Certains affrontements continuent dans le reste du pays. A Damanhour, au sud d'Alexandrie, un jeune islamiste est tué devant le siège des Frères musulmans, au cours de heurts dans lesquels sont utilisés bâtons, cocktails Molotov et pierres. Des opposants au président tentaient de prendre d'assaut le bâtiment depuis trois jours.

3Des grèves de juges et de journalistes

Prenant la tête du mouvement de contestation, le Club des juges réagit samedi en appelant à une grève des tribunaux du pays. Dimanche, premier jour de la semaine pour les Egyptiens, les juges d'Alexandrie cessent le travail. Dans chacune des 25 autres provinces, ils entament des réunions pour décider de suivre ou non l'appel à la grève. Le 4 décembre, le tribunal administratif d'Egypte doit également examiner une demande d'annulation du décret présidentiel à la suite de plaintes déposés par le Club des juges. 

"C'est logique que les juges se mobilisent : les dispositions du décret adopté jeudi empiètent sur leurs prérogatives. Ils constituent un contre-pouvoir depuis longtemps, même sous la présidence de Moubarak", souligne Sophie Pommier.

De son côté, le syndicat des journalistes égyptiens appelle aussi dimanche à une grève générale sans qu'une date soit encore définie.

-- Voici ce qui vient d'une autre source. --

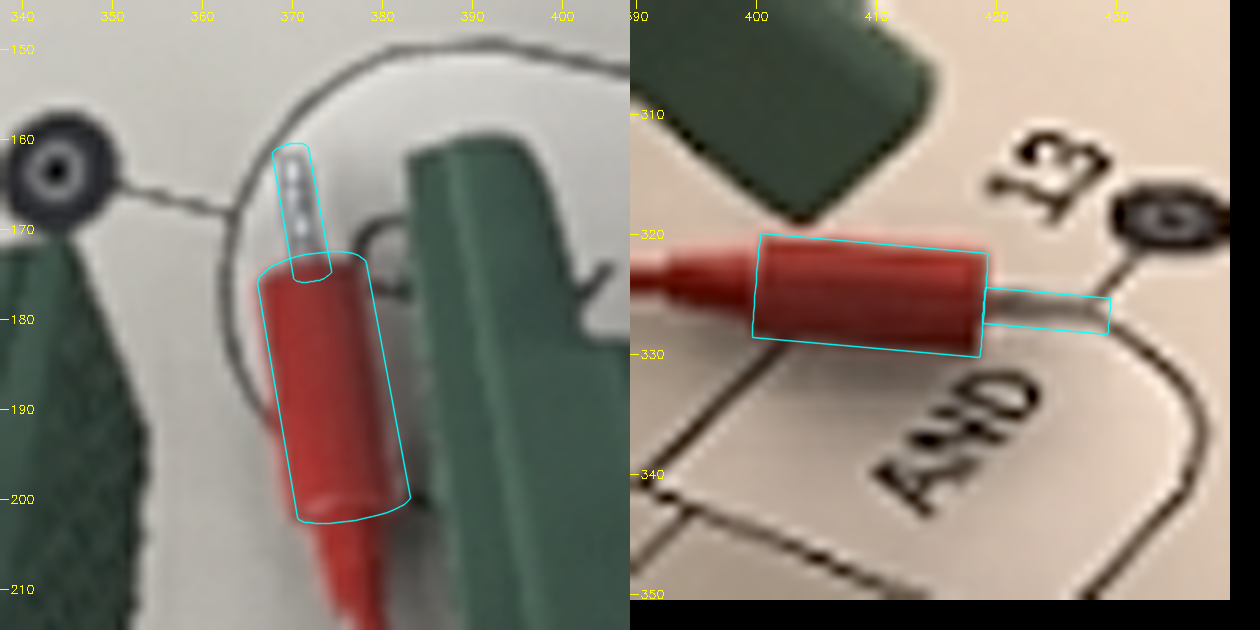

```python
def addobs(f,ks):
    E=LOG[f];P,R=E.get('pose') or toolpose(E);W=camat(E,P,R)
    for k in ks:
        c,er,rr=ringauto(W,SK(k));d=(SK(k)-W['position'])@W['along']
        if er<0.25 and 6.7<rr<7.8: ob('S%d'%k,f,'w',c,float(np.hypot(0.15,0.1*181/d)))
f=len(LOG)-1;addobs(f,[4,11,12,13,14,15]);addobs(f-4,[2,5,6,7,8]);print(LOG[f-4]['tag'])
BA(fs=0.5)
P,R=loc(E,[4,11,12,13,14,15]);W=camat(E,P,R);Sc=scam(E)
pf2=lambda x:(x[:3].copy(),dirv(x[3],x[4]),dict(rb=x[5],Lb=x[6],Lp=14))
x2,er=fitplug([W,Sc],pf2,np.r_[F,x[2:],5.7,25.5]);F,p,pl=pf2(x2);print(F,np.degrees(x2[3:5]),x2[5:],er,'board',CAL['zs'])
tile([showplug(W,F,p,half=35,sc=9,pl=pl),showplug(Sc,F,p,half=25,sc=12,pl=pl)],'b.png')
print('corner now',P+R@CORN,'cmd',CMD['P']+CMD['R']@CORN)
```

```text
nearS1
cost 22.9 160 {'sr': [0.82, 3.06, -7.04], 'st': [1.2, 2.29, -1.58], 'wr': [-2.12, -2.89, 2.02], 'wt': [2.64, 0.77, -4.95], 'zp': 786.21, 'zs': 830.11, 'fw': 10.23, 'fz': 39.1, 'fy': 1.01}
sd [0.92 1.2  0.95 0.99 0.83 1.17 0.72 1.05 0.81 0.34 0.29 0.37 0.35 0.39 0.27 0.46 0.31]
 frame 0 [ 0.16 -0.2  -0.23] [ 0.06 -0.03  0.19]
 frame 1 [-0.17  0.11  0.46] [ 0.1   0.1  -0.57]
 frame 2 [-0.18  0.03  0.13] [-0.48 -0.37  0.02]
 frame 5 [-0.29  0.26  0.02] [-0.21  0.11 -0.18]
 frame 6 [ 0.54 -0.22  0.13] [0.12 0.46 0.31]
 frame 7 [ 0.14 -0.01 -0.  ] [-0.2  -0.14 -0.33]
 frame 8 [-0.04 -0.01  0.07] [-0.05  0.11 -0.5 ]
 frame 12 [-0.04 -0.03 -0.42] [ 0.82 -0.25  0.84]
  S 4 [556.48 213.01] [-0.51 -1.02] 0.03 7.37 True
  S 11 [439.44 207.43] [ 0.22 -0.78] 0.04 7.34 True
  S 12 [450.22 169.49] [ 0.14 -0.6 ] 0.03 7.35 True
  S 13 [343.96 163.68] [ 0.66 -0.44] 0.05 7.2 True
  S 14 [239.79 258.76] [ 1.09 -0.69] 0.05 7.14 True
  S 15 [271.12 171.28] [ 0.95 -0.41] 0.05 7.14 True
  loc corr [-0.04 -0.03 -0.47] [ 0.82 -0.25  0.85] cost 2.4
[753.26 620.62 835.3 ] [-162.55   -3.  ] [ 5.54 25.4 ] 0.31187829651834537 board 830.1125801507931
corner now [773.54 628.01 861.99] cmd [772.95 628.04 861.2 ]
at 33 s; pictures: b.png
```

4Une tentative d'apaisement

Dimanche soir, le président égyptien souligne que les pouvoirs élargis qu'il s'est attribués sont "temporaires", appelant à un "dialogue démocratique". C'est un mirage, pour Sophie Pommier : "Les pouvoirs élargis seront inscrits dans la nouvelle Constitution, qui sera validée puis soumise par référendum à la population, avant d'être adoptée définitivement. En minimisant la réaction de ses opposants, Mohamed Morsi applique une stratégie pour arriver à ses fins."

Pour l'instant, le président égyptien se défend de concentrer tous les pouvoirs et indique au contraire vouloir les remettre à un Parlement démocratiquement élu. Il devait rencontrer le Conseil suprême de la justice lundi. "Il va tenter d'amadouer les juges. Cela fait partie de sa stratégie : d'abord, il prononce des paroles 'apaisantes' pour montrer qu'il respecte la démocratie. Ensuite, il mise sur la désunion de l'opposition. Et enfin, il pointe du doigt un noyau de révolutionnaires isolé, explique Sophie Pommier. Cette stratégie devrait fonctionner, sauf si les prochains affrontements sont très très violents. Dans ce cas, cela sera difficile à gérer."

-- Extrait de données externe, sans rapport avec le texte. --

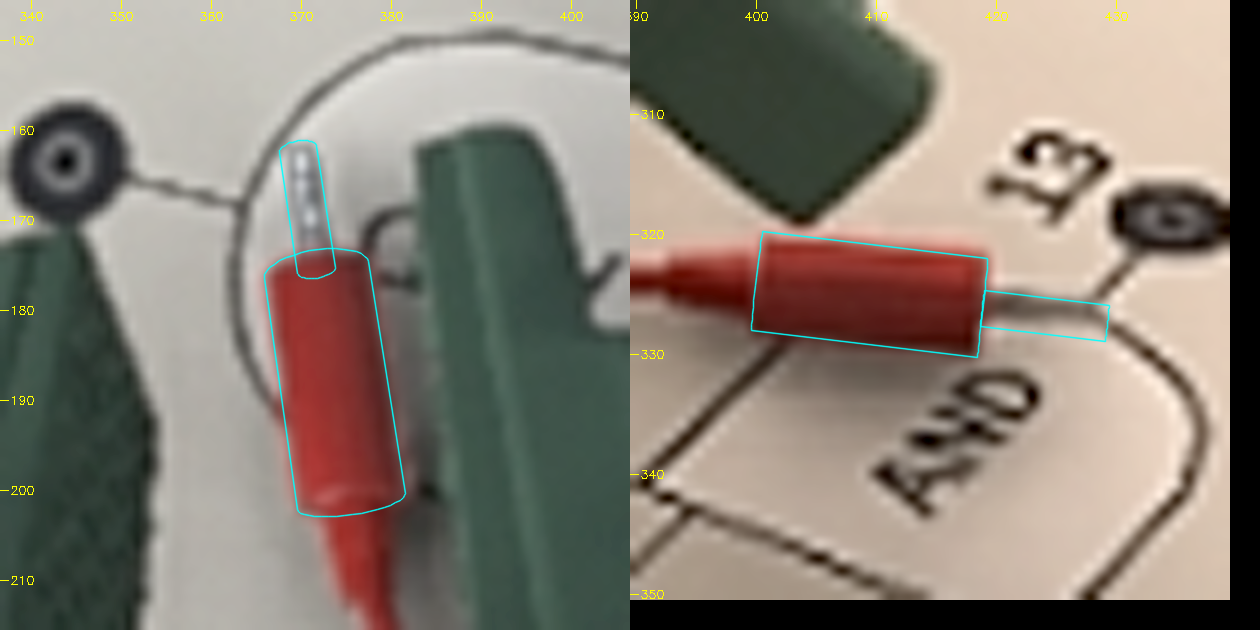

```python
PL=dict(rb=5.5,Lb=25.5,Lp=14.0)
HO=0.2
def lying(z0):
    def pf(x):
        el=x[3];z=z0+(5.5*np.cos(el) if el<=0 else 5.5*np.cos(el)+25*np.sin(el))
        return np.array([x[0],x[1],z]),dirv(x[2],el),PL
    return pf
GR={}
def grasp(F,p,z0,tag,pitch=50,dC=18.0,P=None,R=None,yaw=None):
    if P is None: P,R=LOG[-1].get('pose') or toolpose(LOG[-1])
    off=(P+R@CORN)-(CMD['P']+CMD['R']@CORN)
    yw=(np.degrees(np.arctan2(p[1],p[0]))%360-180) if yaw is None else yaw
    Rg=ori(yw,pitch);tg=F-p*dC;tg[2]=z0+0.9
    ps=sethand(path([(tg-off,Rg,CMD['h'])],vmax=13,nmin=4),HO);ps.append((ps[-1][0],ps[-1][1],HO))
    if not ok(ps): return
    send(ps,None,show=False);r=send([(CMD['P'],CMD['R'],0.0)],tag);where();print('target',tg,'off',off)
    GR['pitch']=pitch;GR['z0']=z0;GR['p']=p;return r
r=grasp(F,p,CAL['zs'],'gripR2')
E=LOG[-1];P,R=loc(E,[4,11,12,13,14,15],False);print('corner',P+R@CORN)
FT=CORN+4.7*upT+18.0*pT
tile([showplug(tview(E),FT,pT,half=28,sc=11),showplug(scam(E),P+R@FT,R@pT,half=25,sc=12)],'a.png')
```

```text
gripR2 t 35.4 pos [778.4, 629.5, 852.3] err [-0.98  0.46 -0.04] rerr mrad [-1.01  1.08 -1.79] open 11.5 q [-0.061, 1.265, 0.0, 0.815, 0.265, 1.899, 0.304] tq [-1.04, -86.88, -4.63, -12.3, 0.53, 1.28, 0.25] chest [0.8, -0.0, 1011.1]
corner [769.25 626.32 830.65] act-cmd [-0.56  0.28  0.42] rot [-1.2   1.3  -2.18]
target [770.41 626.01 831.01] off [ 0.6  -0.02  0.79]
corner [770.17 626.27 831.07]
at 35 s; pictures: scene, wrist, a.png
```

L'issue de la crise pourrait donc se décider mardi. Les Frères musulmans ont appelé à une manifestation massive au Caire. Le lieu de rassemblement initialement prévu a été modifié, dans une apparente tentative de rester éloigné de la place Tahrir. Des opposants au président y prévoient de leur côté un grand rassemblement.